58. Certes, le système commun de TVA est conçu de telle façon qu’il fonctionne de manière optimale uniquement lorsqu’il est appliqué de manière uniforme à chaque activité économique. Toute dérogation, telle que les exonérations, la taxation de la marge, l’application de taux réduits, voire l’absence d’harmonisation complète de ces taux entre les États membres, entraîne ou est susceptible d’entraîner des distorsions dans le fonctionnement de ce système et, potentiellement, également des distorsions de concurrence. Ces distorsions sont acceptables si les effets positifs de l’application de telles dérogations l’emportent sur les effets négatifs. Or, tel n’est pas le cas dans une situation telle que celle de l’espèce, où les effets négatifs du traitement fiscal défavorable de la livraison de biens ne sont compensés par aucun avantage découlant de l’application du régime particulier des agences de voyages aux services touristiques.
59. C’est pourquoi l’article 26 de la directive 77/388 doit, selon moi, être interprété d’une manière qui permet d’éviter ces effets négatifs en ce qui concerne la livraison de biens effectuée dans le cadre d’excursions touristiques.

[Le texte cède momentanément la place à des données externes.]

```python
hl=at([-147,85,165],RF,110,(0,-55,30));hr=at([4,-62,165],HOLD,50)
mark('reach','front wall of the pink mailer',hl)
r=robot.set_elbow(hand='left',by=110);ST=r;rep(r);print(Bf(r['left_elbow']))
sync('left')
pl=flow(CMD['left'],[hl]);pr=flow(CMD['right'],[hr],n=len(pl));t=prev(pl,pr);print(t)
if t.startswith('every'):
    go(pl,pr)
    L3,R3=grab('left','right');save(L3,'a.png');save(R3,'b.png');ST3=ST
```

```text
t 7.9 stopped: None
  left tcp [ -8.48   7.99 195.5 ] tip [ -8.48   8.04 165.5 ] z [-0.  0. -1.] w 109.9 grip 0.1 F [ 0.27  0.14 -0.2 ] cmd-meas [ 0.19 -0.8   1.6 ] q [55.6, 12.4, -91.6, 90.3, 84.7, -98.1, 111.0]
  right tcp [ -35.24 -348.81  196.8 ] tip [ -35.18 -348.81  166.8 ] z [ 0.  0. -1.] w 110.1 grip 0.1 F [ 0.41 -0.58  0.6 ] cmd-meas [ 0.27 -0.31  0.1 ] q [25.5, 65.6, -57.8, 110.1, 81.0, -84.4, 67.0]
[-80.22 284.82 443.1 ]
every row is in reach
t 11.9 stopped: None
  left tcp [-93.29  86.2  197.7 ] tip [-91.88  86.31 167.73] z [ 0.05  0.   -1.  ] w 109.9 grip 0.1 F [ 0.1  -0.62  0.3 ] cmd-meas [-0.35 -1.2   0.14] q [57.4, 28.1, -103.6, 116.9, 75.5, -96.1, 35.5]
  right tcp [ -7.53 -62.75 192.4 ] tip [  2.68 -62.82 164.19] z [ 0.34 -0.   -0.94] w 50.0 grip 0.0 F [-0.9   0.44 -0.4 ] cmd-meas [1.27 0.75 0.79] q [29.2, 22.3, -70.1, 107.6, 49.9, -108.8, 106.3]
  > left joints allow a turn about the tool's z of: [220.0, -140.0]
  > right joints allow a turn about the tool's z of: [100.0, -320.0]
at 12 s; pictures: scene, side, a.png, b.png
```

60. La solution la plus simple consisterait à accorder à l’assujetti exerçant une activité telle que celle en cause au principal le droit de déduire de la taxe due au titre de la livraison de biens la taxe payée lors de l’acquisition de services de transport (et éventuellement d’autres services touristiques), dans la mesure où le coût d’acquisition de ces services n’est pas couvert par le prix payé par les participants aux excursions.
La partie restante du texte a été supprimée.